North Star 38

Development
- Designer: Sparkman & Stephens
- Location: Canada
- Year: 1971
- Builder: North Star Yachts
- Role: Cruiser-Racer

Boat
- Displacement: 12,500 lb (5,670 kg)
- Draft: 6.00 ft (1.83 m)

Hull
- Type: monohull
- Construction: fibreglass
- LOA: 37.83 ft (11.53 m)
- LWL: 27.00 ft (8.23 m)
- Beam: 10.17 ft (3.10 m)
- Engine: Universal Atomic 4 gasoline engine

Hull appendages
- Keel: fin keel
- Ballast: 6,400 lb (2,903 kg)
- Rudder: skeg-mounted rudder

Rig
- Rig type: Bermuda rig
- I foretriangle height: 43.50 ft (13.26 m)
- J foretriangle base: 14.50 ft (4.42 m)
- P mainsail luff: 39.23 ft (11.96 m)
- E mainsail foot: 13.74 ft (4.19 m)

Sails
- Sailplan: masthead sloop
- Mainsail area: 269.51 sq ft (25.038 m^{2})
- Jib/genoa area: 315.38 sq ft (29.300 m^{2})
- Total sail area: 584.89 sq ft (54.338 m^{2})

= North Star 38 =

Sailboat class

The North Star 38 is a Canadian sailboat that was designed by Sparkman & Stephens as a cruiser-racer and first built in 1971.

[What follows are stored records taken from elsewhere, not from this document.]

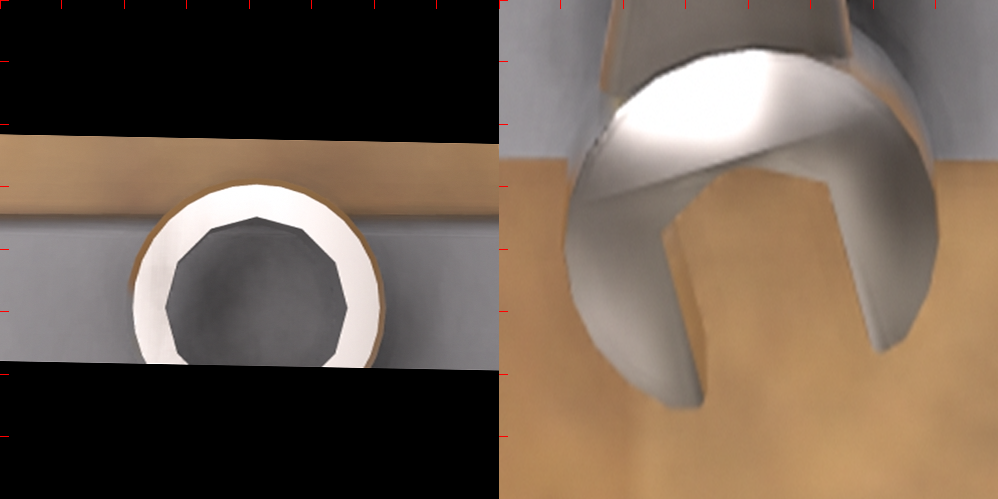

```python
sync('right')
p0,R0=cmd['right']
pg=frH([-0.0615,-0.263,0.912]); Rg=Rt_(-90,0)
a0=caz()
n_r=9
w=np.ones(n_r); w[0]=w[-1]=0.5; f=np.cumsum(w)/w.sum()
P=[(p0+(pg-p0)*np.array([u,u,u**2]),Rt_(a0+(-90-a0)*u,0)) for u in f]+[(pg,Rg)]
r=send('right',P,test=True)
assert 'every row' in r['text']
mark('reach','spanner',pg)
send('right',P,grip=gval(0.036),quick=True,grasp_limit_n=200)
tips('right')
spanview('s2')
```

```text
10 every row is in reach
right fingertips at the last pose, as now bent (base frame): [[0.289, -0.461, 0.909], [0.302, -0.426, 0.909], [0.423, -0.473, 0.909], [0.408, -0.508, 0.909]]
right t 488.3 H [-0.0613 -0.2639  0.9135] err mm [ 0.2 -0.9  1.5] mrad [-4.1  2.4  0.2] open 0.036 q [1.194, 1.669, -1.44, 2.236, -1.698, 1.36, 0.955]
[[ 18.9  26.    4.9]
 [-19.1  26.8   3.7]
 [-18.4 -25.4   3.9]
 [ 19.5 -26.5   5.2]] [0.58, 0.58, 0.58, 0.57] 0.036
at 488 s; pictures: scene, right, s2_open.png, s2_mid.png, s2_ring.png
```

The North Star 38 is a development of the Hughes 38-2 with a lighter displacement and other minor changes. All of the Hughes 38 series and the North Star 38 itself are all versions of the basic Sparkman & Stephens' hull design number 1903.

==Production==
The design was built by North Star Yachts in Canada, after Hughes Boat Works was purchased by U.S. Steel and renamed in 1969. The boat was built from 1971 until 1976. It was replaced by the Hughes 38-3 in 1977 after previous owner Howard Hughes bought the company back.

==Design==
The North Star 38 is a recreational keelboat, built predominantly of fibreglass, with wood trim. It has a masthead sloop rig; a raked stem; a raised counter, reverse transom; a skeg-mounted rudder and a swept, fixed fin keel. It displaces 12500 lb and carries 6400 lb of ballast.

The boat has a draft of 6.00 ft with the standard keel, is fitted with a Universal Atomic 4 gasoline engine for docking and manoeuvring and has a hull speed of 6.96 kn.